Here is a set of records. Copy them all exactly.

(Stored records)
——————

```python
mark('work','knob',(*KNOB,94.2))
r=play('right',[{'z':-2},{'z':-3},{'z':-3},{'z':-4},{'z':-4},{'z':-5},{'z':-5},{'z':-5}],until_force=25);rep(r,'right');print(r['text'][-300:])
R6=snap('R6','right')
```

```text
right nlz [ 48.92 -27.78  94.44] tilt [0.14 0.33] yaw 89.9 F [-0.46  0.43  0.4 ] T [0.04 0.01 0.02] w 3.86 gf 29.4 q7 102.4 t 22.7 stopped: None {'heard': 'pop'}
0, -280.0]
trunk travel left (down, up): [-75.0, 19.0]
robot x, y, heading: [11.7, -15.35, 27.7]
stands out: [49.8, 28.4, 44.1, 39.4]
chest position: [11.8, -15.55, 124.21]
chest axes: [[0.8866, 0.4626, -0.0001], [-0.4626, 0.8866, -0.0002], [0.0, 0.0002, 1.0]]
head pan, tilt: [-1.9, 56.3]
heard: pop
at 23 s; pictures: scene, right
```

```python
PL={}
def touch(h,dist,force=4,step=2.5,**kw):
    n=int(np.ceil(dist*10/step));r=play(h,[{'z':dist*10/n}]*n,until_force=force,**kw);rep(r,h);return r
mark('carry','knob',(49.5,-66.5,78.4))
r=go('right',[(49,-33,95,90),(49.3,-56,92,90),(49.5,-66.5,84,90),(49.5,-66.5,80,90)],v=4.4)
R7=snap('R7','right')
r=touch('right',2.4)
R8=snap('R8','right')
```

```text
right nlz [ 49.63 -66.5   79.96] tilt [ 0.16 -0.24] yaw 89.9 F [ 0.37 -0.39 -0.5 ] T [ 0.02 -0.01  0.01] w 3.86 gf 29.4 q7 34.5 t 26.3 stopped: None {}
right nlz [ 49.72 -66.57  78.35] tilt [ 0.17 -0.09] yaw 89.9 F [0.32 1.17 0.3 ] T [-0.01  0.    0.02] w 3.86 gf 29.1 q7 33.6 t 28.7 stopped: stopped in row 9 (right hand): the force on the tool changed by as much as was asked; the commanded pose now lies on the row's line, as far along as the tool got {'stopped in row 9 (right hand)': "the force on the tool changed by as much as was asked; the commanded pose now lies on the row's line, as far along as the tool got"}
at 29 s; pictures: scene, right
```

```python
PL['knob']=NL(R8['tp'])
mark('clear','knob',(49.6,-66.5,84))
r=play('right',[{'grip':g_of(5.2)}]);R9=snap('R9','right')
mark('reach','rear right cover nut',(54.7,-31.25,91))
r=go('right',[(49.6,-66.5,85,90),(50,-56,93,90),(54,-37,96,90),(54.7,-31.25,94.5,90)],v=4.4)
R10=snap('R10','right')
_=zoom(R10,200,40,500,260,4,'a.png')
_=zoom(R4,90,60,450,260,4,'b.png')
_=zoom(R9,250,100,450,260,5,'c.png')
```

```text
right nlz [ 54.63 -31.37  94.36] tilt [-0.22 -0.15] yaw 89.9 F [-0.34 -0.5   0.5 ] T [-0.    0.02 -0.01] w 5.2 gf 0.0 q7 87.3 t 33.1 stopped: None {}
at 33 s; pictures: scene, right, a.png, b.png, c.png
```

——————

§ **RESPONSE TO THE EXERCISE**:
```python
mark('work','knob',(*KNOB,94.2))
r=play('right',[{'z':-2},{'z':-3},{'z':-3},{'z':-4},{'z':-4},{'z':-5},{'z':-5},{'z':-5}],until_force=25);rep(r,'right');print(r['text'][-300:])
R6=snap('R6','right')
```

```text
right nlz [ 48.92 -27.78  94.44] tilt [0.14 0.33] yaw 89.9 F [-0.46  0.43  0.4 ] T [0.04 0.01 0.02] w 3.86 gf 29.4 q7 102.4 t 22.7 stopped: None {'heard': 'pop'}
0, -280.0]
trunk travel left (down, up): [-75.0, 19.0]
robot x, y, heading: [11.7, -15.35, 27.7]
stands out: [49.8, 28.4, 44.1, 39.4]
chest position: [11.8, -15.55, 124.21]
chest axes: [[0.8866, 0.4626, -0.0001], [-0.4626, 0.8866, -0.0002], [0.0, 0.0002, 1.0]]
head pan, tilt: [-1.9, 56.3]
heard: pop
at 23 s; pictures: scene, right
```

```python
PL={}
def touch(h,dist,force=4,step=2.5,**kw):
    n=int(np.ceil(dist*10/step));r=play(h,[{'z':dist*10/n}]*n,until_force=force,**kw);rep(r,h);return r
mark('carry','knob',(49.5,-66.5,78.4))
r=go('right',[(49,-33,95,90),(49.3,-56,92,90),(49.5,-66.5,84,90),(49.5,-66.5,80,90)],v=4.4)
R7=snap('R7','right')
r=touch('right',2.4)
R8=snap('R8','right')
```

```text
right nlz [ 49.63 -66.5   79.96] tilt [ 0.16 -0.24] yaw 89.9 F [ 0.37 -0.39 -0.5 ] T [ 0.02 -0.01  0.01] w 3.86 gf 29.4 q7 34.5 t 26.3 stopped: None {}
right nlz [ 49.72 -66.57  78.35] tilt [ 0.17 -0.09] yaw 89.9 F [0.32 1.17 0.3 ] T [-0.01  0.    0.02] w 3.86 gf 29.1 q7 33.6 t 28.7 stopped: stopped in row 9 (right hand): the force on the tool changed by as much as was asked; the commanded pose now lies on the row's line, as far along as the tool got {'stopped in row 9 (right hand)': "the force on the tool changed by as much as was asked; the commanded pose now lies on the row's line, as far along as the tool got"}
at 29 s; pictures: scene, right
```

```python
PL['knob']=NL(R8['tp'])
mark('clear','knob',(49.6,-66.5,84))
r=play('right',[{'grip':g_of(5.2)}]);R9=snap('R9','right')
mark('reach','rear right cover nut',(54.7,-31.25,91))
r=go('right',[(49.6,-66.5,85,90),(50,-56,93,90),(54,-37,96,90),(54.7,-31.25,94.5,90)],v=4.4)
R10=snap('R10','right')
_=zoom(R10,200,40,500,260,4,'a.png')
_=zoom(R4,90,60,450,260,4,'b.png')
_=zoom(R9,250,100,450,260,5,'c.png')
```

```text
right nlz [ 54.63 -31.37  94.36] tilt [-0.22 -0.15] yaw 89.9 F [-0.34 -0.5   0.5 ] T [-0.    0.02 -0.01] w 5.2 gf 0.0 q7 87.3 t 33.1 stopped: None {}
at 33 s; pictures: scene, right, a.png, b.png, c.png
```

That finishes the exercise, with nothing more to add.